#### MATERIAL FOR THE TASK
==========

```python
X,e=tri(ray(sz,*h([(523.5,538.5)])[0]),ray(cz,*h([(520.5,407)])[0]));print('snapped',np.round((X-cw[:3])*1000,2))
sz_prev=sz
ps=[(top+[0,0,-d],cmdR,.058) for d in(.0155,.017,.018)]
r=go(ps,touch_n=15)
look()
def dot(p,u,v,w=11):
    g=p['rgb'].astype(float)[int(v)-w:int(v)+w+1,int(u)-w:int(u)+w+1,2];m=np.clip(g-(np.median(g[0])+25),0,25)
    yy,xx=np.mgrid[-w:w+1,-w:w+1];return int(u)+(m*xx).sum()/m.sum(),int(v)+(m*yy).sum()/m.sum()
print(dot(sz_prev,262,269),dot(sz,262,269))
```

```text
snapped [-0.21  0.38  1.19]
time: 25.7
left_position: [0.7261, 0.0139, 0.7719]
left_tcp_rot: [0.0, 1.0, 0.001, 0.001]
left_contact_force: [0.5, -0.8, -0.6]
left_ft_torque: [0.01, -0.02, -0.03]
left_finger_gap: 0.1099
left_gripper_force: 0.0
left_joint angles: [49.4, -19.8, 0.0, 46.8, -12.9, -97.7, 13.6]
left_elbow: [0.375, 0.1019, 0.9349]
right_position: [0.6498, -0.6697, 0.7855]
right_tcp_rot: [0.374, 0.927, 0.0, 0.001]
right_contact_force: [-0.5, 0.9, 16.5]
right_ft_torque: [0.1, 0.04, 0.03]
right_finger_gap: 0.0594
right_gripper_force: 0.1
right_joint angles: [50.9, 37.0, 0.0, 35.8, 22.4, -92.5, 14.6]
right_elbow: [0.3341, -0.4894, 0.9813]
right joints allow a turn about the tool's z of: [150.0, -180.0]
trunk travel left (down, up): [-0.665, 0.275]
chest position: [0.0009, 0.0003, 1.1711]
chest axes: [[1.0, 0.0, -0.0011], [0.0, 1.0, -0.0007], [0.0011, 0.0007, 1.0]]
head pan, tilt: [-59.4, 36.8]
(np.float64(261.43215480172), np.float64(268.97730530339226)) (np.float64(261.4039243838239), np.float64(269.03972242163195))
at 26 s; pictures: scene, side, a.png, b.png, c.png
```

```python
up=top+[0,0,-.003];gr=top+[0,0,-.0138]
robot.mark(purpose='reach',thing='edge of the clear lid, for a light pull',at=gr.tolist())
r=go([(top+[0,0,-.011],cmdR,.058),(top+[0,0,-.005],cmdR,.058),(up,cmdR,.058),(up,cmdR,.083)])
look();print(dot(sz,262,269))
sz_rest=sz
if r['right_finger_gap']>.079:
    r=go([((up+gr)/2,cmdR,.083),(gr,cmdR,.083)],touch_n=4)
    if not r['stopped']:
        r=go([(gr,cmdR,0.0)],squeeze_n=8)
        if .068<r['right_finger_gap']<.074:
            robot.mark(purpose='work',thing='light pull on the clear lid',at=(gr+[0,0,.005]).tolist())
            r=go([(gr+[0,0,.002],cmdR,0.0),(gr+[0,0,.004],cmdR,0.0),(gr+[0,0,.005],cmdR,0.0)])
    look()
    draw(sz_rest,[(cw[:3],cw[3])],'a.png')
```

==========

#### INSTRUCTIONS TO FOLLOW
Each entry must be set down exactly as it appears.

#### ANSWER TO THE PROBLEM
```python
X,e=tri(ray(sz,*h([(523.5,538.5)])[0]),ray(cz,*h([(520.5,407)])[0]));print('snapped',np.round((X-cw[:3])*1000,2))
sz_prev=sz
ps=[(top+[0,0,-d],cmdR,.058) for d in(.0155,.017,.018)]
r=go(ps,touch_n=15)
look()
def dot(p,u,v,w=11):
    g=p['rgb'].astype(float)[int(v)-w:int(v)+w+1,int(u)-w:int(u)+w+1,2];m=np.clip(g-(np.median(g[0])+25),0,25)
    yy,xx=np.mgrid[-w:w+1,-w:w+1];return int(u)+(m*xx).sum()/m.sum(),int(v)+(m*yy).sum()/m.sum()
print(dot(sz_prev,262,269),dot(sz,262,269))
```

```text
snapped [-0.21  0.38  1.19]
time: 25.7
left_position: [0.7261, 0.0139, 0.7719]
left_tcp_rot: [0.0, 1.0, 0.001, 0.001]
left_contact_force: [0.5, -0.8, -0.6]
left_ft_torque: [0.01, -0.02, -0.03]
left_finger_gap: 0.1099
left_gripper_force: 0.0
left_joint angles: [49.4, -19.8, 0.0, 46.8, -12.9, -97.7, 13.6]
left_elbow: [0.375, 0.1019, 0.9349]
right_position: [0.6498, -0.6697, 0.7855]
right_tcp_rot: [0.374, 0.927, 0.0, 0.001]
right_contact_force: [-0.5, 0.9, 16.5]
right_ft_torque: [0.1, 0.04, 0.03]
right_finger_gap: 0.0594
right_gripper_force: 0.1
right_joint angles: [50.9, 37.0, 0.0, 35.8, 22.4, -92.5, 14.6]
right_elbow: [0.3341, -0.4894, 0.9813]
right joints allow a turn about the tool's z of: [150.0, -180.0]
trunk travel left (down, up): [-0.665, 0.275]
chest position: [0.0009, 0.0003, 1.1711]
chest axes: [[1.0, 0.0, -0.0011], [0.0, 1.0, -0.0007], [0.0011, 0.0007, 1.0]]
head pan, tilt: [-59.4, 36.8]
(np.float64(261.43215480172), np.float64(268.97730530339226)) (np.float64(261.4039243838239), np.float64(269.03972242163195))
at 26 s; pictures: scene, side, a.png, b.png, c.png
```

```python
up=top+[0,0,-.003];gr=top+[0,0,-.0138]
robot.mark(purpose='reach',thing='edge of the clear lid, for a light pull',at=gr.tolist())
r=go([(top+[0,0,-.011],cmdR,.058),(top+[0,0,-.005],cmdR,.058),(up,cmdR,.058),(up,cmdR,.083)])
look();print(dot(sz,262,269))
sz_rest=sz
if r['right_finger_gap']>.079:
    r=go([((up+gr)/2,cmdR,.083),(gr,cmdR,.083)],touch_n=4)
    if not r['stopped']:
        r=go([(gr,cmdR,0.0)],squeeze_n=8)
        if .068<r['right_finger_gap']<.074:
            robot.mark(purpose='work',thing='light pull on the clear lid',at=(gr+[0,0,.005]).tolist())
            r=go([(gr+[0,0,.002],cmdR,0.0),(gr+[0,0,.004],cmdR,0.0),(gr+[0,0,.005],cmdR,0.0)])
    look()
    draw(sz_rest,[(cw[:3],cw[3])],'a.png')
```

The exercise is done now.